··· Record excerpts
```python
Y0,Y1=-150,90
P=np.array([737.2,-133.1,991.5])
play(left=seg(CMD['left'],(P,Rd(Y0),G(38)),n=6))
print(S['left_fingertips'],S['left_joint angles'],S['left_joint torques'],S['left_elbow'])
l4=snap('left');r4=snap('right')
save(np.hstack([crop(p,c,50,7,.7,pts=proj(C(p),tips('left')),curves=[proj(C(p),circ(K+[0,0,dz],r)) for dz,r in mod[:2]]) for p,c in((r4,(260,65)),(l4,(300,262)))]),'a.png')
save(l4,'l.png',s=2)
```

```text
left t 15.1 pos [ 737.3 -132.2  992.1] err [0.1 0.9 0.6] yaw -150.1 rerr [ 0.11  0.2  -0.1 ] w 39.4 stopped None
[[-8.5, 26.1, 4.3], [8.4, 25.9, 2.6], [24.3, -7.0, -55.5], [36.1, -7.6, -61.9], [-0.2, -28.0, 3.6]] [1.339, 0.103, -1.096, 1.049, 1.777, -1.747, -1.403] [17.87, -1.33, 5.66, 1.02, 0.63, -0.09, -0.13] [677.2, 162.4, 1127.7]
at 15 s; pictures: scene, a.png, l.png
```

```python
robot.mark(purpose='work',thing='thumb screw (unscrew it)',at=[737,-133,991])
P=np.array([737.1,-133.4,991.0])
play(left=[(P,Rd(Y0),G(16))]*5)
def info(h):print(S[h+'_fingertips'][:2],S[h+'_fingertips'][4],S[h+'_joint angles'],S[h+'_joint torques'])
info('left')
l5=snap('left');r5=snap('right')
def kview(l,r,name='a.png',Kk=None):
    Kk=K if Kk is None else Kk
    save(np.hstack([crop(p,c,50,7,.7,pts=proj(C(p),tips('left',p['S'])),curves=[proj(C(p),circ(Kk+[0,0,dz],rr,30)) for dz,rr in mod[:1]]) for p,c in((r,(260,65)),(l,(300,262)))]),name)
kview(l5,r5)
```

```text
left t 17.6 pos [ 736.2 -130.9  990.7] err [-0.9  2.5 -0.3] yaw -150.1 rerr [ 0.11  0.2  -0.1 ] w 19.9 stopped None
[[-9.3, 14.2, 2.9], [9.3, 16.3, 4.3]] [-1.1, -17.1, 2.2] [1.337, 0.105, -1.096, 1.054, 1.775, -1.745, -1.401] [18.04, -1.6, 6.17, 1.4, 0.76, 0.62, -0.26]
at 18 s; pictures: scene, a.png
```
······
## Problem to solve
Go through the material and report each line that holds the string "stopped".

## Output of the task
left t 15.1 pos [ 737.3 -132.2  992.1] err [0.1 0.9 0.6] yaw -150.1 rerr [ 0.11  0.2  -0.1 ] w 39.4 stopped None
left t 17.6 pos [ 736.2 -130.9  990.7] err [-0.9  2.5 -0.3] yaw -150.1 rerr [ 0.11  0.2  -0.1 ] w 19.9 stopped None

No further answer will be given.